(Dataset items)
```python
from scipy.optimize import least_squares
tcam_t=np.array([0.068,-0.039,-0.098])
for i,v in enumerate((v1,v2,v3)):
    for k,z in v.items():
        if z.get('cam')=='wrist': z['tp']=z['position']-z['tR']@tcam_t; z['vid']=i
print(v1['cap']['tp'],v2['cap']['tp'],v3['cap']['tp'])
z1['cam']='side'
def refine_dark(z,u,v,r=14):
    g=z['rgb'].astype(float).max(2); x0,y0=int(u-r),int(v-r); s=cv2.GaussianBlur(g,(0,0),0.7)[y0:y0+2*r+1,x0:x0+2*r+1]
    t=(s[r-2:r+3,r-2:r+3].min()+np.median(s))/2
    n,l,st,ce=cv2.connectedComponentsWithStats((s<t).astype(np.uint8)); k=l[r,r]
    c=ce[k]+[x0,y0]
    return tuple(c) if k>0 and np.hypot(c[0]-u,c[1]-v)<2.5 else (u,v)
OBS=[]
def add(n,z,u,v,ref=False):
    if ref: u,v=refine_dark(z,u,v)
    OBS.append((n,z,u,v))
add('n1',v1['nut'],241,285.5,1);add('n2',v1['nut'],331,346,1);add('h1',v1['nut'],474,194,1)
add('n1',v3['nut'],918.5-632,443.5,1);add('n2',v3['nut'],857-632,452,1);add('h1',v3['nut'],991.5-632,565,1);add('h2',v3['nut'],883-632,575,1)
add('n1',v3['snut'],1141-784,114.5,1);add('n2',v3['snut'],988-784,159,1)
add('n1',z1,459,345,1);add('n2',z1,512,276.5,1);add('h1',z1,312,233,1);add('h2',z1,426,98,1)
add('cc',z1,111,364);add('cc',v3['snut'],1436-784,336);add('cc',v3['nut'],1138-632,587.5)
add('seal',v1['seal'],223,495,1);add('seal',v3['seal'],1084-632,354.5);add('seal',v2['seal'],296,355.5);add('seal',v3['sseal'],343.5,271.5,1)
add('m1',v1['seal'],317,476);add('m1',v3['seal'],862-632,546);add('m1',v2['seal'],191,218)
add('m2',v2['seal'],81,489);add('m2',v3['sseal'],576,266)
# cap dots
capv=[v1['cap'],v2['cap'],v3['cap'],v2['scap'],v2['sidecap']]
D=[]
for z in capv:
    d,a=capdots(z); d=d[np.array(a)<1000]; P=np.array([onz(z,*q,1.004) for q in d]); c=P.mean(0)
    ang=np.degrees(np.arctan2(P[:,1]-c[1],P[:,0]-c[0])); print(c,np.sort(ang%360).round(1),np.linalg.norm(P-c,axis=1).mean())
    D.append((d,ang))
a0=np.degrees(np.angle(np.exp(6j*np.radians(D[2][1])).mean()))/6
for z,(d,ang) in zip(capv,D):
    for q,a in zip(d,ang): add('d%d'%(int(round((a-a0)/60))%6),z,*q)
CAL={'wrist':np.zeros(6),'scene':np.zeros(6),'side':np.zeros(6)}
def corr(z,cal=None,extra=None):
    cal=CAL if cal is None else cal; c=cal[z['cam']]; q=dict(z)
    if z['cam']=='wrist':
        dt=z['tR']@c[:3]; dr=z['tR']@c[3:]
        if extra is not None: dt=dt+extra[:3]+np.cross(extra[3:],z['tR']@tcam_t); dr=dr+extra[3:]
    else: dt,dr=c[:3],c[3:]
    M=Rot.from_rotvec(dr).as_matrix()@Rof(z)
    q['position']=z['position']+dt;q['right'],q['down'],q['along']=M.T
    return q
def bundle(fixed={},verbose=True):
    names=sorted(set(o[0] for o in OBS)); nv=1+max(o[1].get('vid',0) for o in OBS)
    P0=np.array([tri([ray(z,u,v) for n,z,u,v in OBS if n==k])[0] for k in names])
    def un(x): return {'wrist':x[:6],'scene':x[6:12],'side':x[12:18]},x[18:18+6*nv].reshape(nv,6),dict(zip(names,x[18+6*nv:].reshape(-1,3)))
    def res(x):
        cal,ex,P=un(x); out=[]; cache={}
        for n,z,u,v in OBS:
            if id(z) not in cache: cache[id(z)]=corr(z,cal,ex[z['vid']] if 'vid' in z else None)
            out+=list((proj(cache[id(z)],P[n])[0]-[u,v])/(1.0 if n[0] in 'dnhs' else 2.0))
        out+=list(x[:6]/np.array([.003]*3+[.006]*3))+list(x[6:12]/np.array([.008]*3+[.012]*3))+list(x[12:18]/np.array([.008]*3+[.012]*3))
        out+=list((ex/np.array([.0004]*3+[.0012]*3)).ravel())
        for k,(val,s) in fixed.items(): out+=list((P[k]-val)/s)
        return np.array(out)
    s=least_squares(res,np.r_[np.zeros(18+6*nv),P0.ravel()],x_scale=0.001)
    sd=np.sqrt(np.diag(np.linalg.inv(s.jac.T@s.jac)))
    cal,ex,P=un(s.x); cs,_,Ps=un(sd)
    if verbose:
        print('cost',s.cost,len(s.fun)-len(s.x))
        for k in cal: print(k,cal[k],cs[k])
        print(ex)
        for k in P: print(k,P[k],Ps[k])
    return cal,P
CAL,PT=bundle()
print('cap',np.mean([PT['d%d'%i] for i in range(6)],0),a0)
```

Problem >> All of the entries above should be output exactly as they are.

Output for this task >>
```python
from scipy.optimize import least_squares
tcam_t=np.array([0.068,-0.039,-0.098])
for i,v in enumerate((v1,v2,v3)):
    for k,z in v.items():
        if z.get('cam')=='wrist': z['tp']=z['position']-z['tR']@tcam_t; z['vid']=i
print(v1['cap']['tp'],v2['cap']['tp'],v3['cap']['tp'])
z1['cam']='side'
def refine_dark(z,u,v,r=14):
    g=z['rgb'].astype(float).max(2); x0,y0=int(u-r),int(v-r); s=cv2.GaussianBlur(g,(0,0),0.7)[y0:y0+2*r+1,x0:x0+2*r+1]
    t=(s[r-2:r+3,r-2:r+3].min()+np.median(s))/2
    n,l,st,ce=cv2.connectedComponentsWithStats((s<t).astype(np.uint8)); k=l[r,r]
    c=ce[k]+[x0,y0]
    return tuple(c) if k>0 and np.hypot(c[0]-u,c[1]-v)<2.5 else (u,v)
OBS=[]
def add(n,z,u,v,ref=False):
    if ref: u,v=refine_dark(z,u,v)
    OBS.append((n,z,u,v))
add('n1',v1['nut'],241,285.5,1);add('n2',v1['nut'],331,346,1);add('h1',v1['nut'],474,194,1)
add('n1',v3['nut'],918.5-632,443.5,1);add('n2',v3['nut'],857-632,452,1);add('h1',v3['nut'],991.5-632,565,1);add('h2',v3['nut'],883-632,575,1)
add('n1',v3['snut'],1141-784,114.5,1);add('n2',v3['snut'],988-784,159,1)
add('n1',z1,459,345,1);add('n2',z1,512,276.5,1);add('h1',z1,312,233,1);add('h2',z1,426,98,1)
add('cc',z1,111,364);add('cc',v3['snut'],1436-784,336);add('cc',v3['nut'],1138-632,587.5)
add('seal',v1['seal'],223,495,1);add('seal',v3['seal'],1084-632,354.5);add('seal',v2['seal'],296,355.5);add('seal',v3['sseal'],343.5,271.5,1)
add('m1',v1['seal'],317,476);add('m1',v3['seal'],862-632,546);add('m1',v2['seal'],191,218)
add('m2',v2['seal'],81,489);add('m2',v3['sseal'],576,266)
# cap dots
capv=[v1['cap'],v2['cap'],v3['cap'],v2['scap'],v2['sidecap']]
D=[]
for z in capv:
    d,a=capdots(z); d=d[np.array(a)<1000]; P=np.array([onz(z,*q,1.004) for q in d]); c=P.mean(0)
    ang=np.degrees(np.arctan2(P[:,1]-c[1],P[:,0]-c[0])); print(c,np.sort(ang%360).round(1),np.linalg.norm(P-c,axis=1).mean())
    D.append((d,ang))
a0=np.degrees(np.angle(np.exp(6j*np.radians(D[2][1])).mean()))/6
for z,(d,ang) in zip(capv,D):
    for q,a in zip(d,ang): add('d%d'%(int(round((a-a0)/60))%6),z,*q)
CAL={'wrist':np.zeros(6),'scene':np.zeros(6),'side':np.zeros(6)}
def corr(z,cal=None,extra=None):
    cal=CAL if cal is None else cal; c=cal[z['cam']]; q=dict(z)
    if z['cam']=='wrist':
        dt=z['tR']@c[:3]; dr=z['tR']@c[3:]
        if extra is not None: dt=dt+extra[:3]+np.cross(extra[3:],z['tR']@tcam_t); dr=dr+extra[3:]
    else: dt,dr=c[:3],c[3:]
    M=Rot.from_rotvec(dr).as_matrix()@Rof(z)
    q['position']=z['position']+dt;q['right'],q['down'],q['along']=M.T
    return q
def bundle(fixed={},verbose=True):
    names=sorted(set(o[0] for o in OBS)); nv=1+max(o[1].get('vid',0) for o in OBS)
    P0=np.array([tri([ray(z,u,v) for n,z,u,v in OBS if n==k])[0] for k in names])
    def un(x): return {'wrist':x[:6],'scene':x[6:12],'side':x[12:18]},x[18:18+6*nv].reshape(nv,6),dict(zip(names,x[18+6*nv:].reshape(-1,3)))
    def res(x):
        cal,ex,P=un(x); out=[]; cache={}
        for n,z,u,v in OBS:
            if id(z) not in cache: cache[id(z)]=corr(z,cal,ex[z['vid']] if 'vid' in z else None)
            out+=list((proj(cache[id(z)],P[n])[0]-[u,v])/(1.0 if n[0] in 'dnhs' else 2.0))
        out+=list(x[:6]/np.array([.003]*3+[.006]*3))+list(x[6:12]/np.array([.008]*3+[.012]*3))+list(x[12:18]/np.array([.008]*3+[.012]*3))
        out+=list((ex/np.array([.0004]*3+[.0012]*3)).ravel())
        for k,(val,s) in fixed.items(): out+=list((P[k]-val)/s)
        return np.array(out)
    s=least_squares(res,np.r_[np.zeros(18+6*nv),P0.ravel()],x_scale=0.001)
    sd=np.sqrt(np.diag(np.linalg.inv(s.jac.T@s.jac)))
    cal,ex,P=un(s.x); cs,_,Ps=un(sd)
    if verbose:
        print('cost',s.cost,len(s.fun)-len(s.x))
        for k in cal: print(k,cal[k],cs[k])
        print(ex)
        for k in P: print(k,P[k],Ps[k])
    return cal,P
CAL,PT=bundle()
print('cap',np.mean([PT['d%d'%i] for i in range(6)],0),a0)
```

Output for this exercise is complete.